Then, a toner image is formed on the photo-sensitive drum, and the toner image is transferred onto the recording sheet to output the image copied recording sheet.

In the above mentioned transporting device, taking a view of spatial arrangement, the original sheet is transported to the transparent plate from the upper side off to the right or left of the pressure roller, then illuminated by the light on the transparent plate at the pressure applying position of the pressure roller, and then transported toward the upper side off to the left or right of the pressure roller, back to the original hopper.

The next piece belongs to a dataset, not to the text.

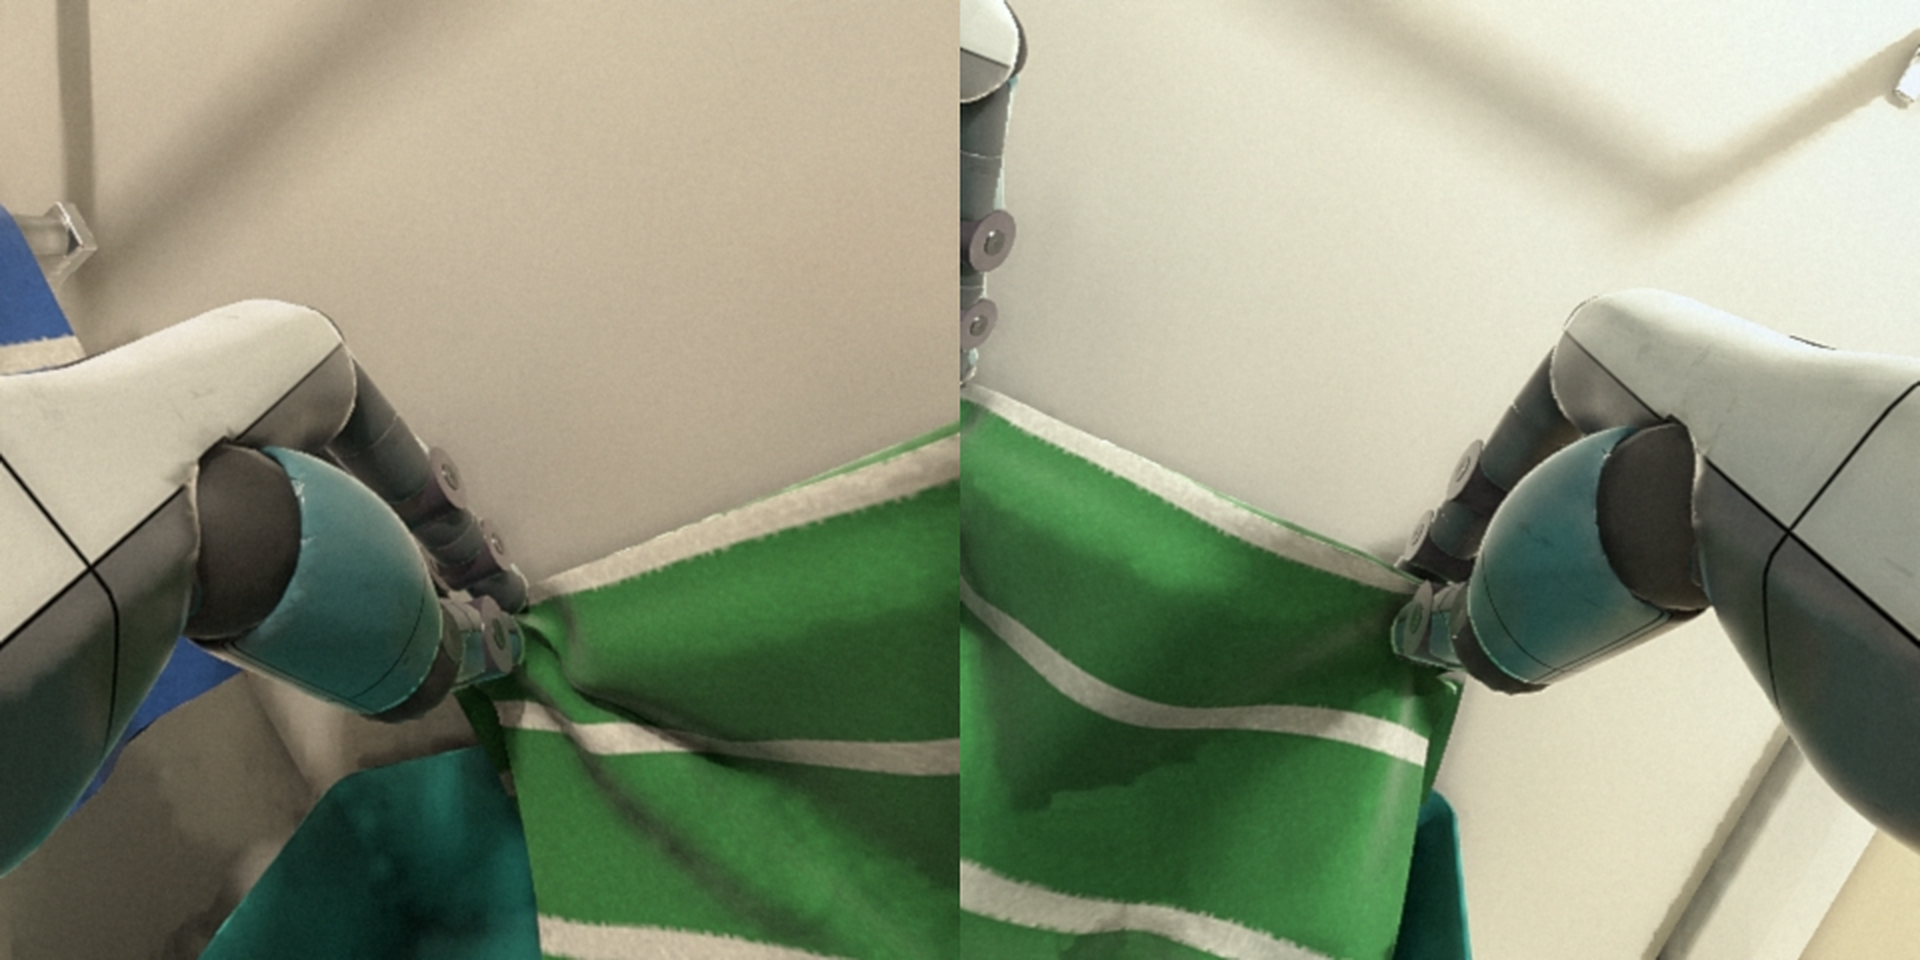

In the above mentioned transporting device, when the original sheet is transported from the pressure roller to the next transporting roller which is positioned above the pressure roller off to the left or right, the original sheet is pushed from the behind by the pressure roller and transported obliquely and upwardly into a curved transporting path. Thus, because of the stiffness and elasticity of the original sheet, the original sheet gradually separates from the surface of the transparent plate right after passing through the pressure applying position of the pressure roller.

In other word, at a downstream side, with respect to the transporting direction, of the pressure applying position, the original sheet does not have a good contact with the transparent plate, instead, an undesirable phenomenon called "floating" of the original sheet occurs due to its stiffness and elasticity.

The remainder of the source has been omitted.